Cuando las bandas contrarrevolucionarias asesinaron a Manuel Ascunce, el 26 de noviembre de 1961, Pablo sintió el dolor de la pérdida como la de un pariente. El joven solo quería lograr que la gente, en vez de firmar con la pezuña, como algunos estirados decían peyorativamente, lo hicieran con su nombre y apellidos.
Después de plantar la bandera de territorio libre de analfabetismo en Jiquí, Emilio marchó junto a sus amigos, hasta la capital. Tomaron un tren cañero. Recuerda todavía el olor a melado de los vagones, la alegría de los camagüeyanos vertida en una conga sanjuanera, el arribo a la Plaza de la Revolución y las palabras de Fidel, quien les pidió continuar superándose en pos del desarrollo de Cuba.

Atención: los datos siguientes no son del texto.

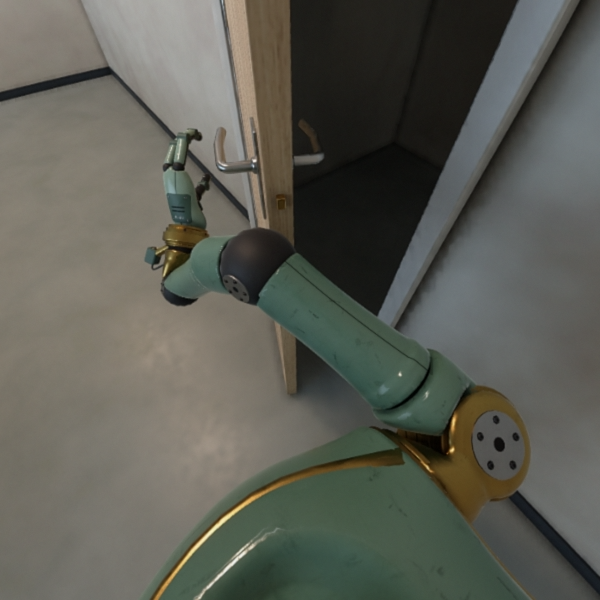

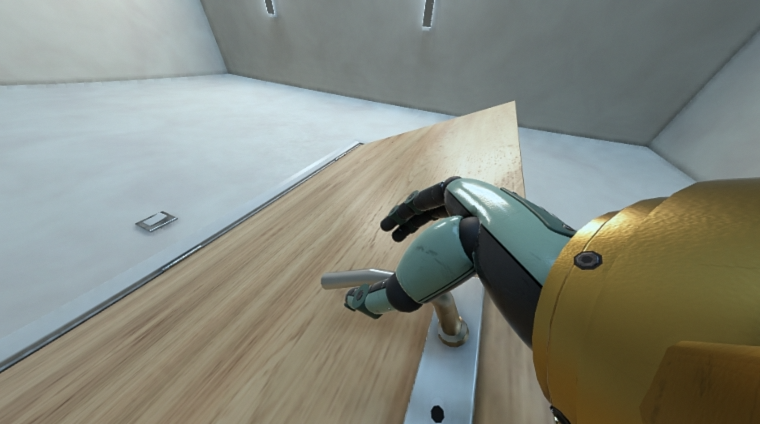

A todos los que hicieron un buen trabajo durante la campaña les llegó un telegrama. En su interior contenía una beca para seguir los estudios en La Habana. Pablo, reconocido como el mejor educador de Jiquí, lo esperó impaciente. Lo esperó bastante tiempo. Una mañana se convenció de que su oportunidad había expirado. “De haberme llegado el mensaje, quizá hubiera sido un profesional, sin embargo, mi mamá lo escondió para no volver a separarse de mí. Y le agradezco, porque anduve por un camino largo que me ha dejado una gran experiencia”.
ESTIRPE GUERRERA
Además de la vocación de maestro, el gen de mambí corre por su alma. El padre fue criado por el capitán del Ejército Libertador y primer cura cubano de la iglesia Santo Cristo del Buen Viaje, Pablo Gonfaus Palomares, y por la parte materna, contaba con la figura de su abuelo, Aquiles Molina Salazar, oficial de las filas insurrectas. Como heredero de esa casta libertadora, Sarduy Molina se sumó a las luchas contra bandidos en la zona Camagüey-Ciego de Ávila, en la loma de Florencia, para erradicar las bandas que intentaban escapar a estas regiones.

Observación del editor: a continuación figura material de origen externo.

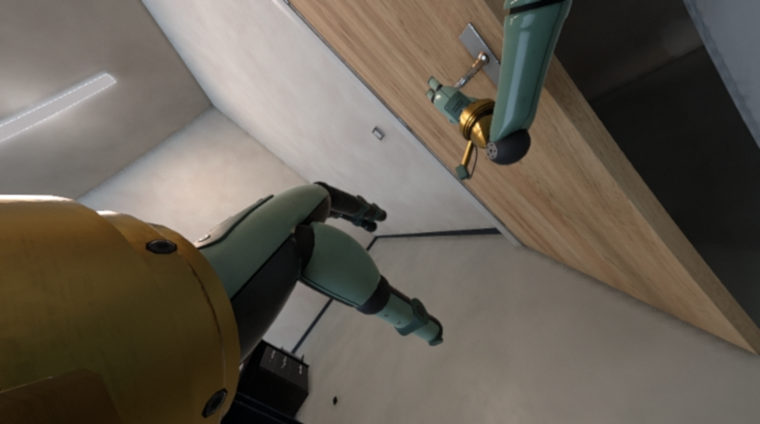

Para no dejar dudas, Pablo marcó también las huellas de su estirpe en la misión internacionalista de Angola, como integrante del regimiento Gloria Combativa. En ese país conformó el grupo de exploración, en la sección de topogeodesia. Durante la contienda los binoculares, el telémetro y la goneometrobrújula fueron algunos de sus equipamientos, esenciales para trazar mejores estrategias en la contienda y evitar pérdidas entre las tropas cubanas.

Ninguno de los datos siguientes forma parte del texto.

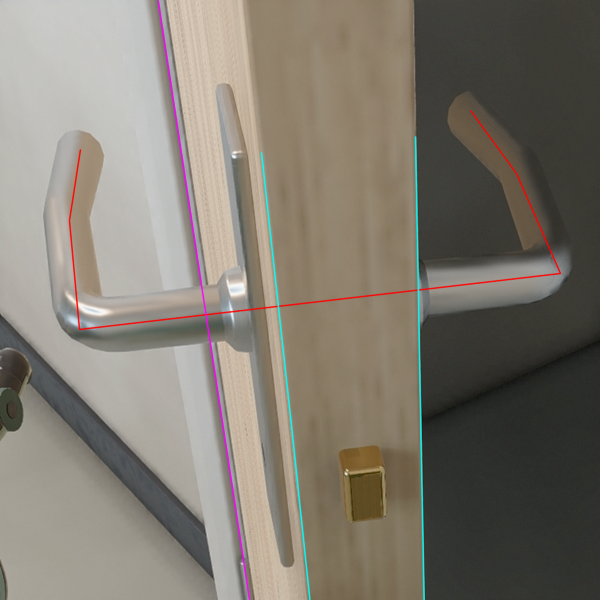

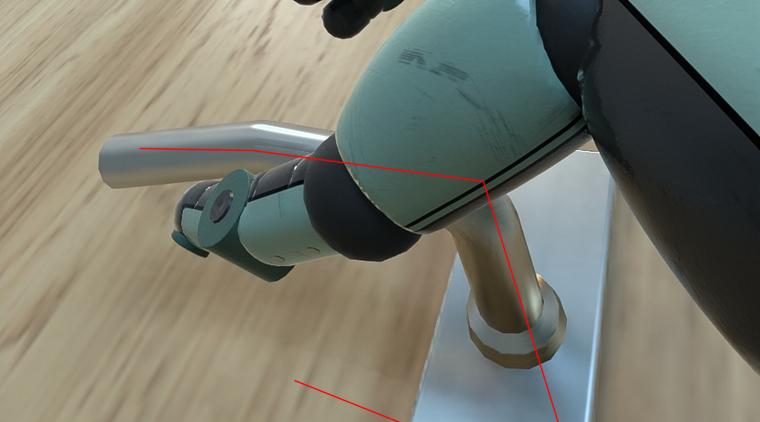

“Tras desembarcar en Puerto Lobito, se decidió efectuar la ofensiva a la ciudad de Huambo. Las carreteras estaban tomadas por el enemigo de la Unita, así que tuvimos que desplazarnos por tren”. Sintió una reminiscencia de sus años de alfabetizador, de cuando se dirigía a La Habana con sus compañeros, un ritmo de conga, el olor a la dulce caña cubana. Pero, ahora, estaba en una guerra.
“El grupo de exploradores que estaba bajo mi mando desempeñó un rol decisivo. Con las habilidades de nuestros zapadores el paso de las caravanas camino a las ciudades a liberar fue más seguro”, refiere Pablo, quien puntualiza siempre en la labor meritoria que realizaron, desde el cocinero de una unidad hasta el operador de un BM-21.
“Angola fue un golpe de autoridad a los imperialistas. Los cubanos sin destroyers, ni portaviones estábamos dispuestos a empujar, si hubiera sido preciso, al enemigo hasta su madriguera, como hicieron los soviéticos con los nazis, aunque, si lo analizamos bien, Cuba es un país bien pequeño… posibilitamos la victoria en 15 años y, en par de ocasiones, quedó derrotado el “invencible” ejército sudafricano. Ellos escribieron sobre una pared en ruinas que los Mig-23 les habían partido el corazón. No obstante, las Fapla y los cubanos, también lo hicimos”.
Pablo Emilio no se vanagloria de su trayectoria, pero sí de otras singularidades: “Como he tenido responsabilidades en la mayoría de los lugares en los que me han asignado, guardo en mi mente el nombre y los apellidos de todas las personas que han interactuado conmigo”. Expresa que pocas naciones en el mundo tienen una historia tan lograda por sus hijos, como la nuestra, con el filo del machete e ideales sinceros. Al menos yo, lo incluyo a él dentro de esa gente con determinación, útil. También a su madre, por haber escondido aquel telegrama.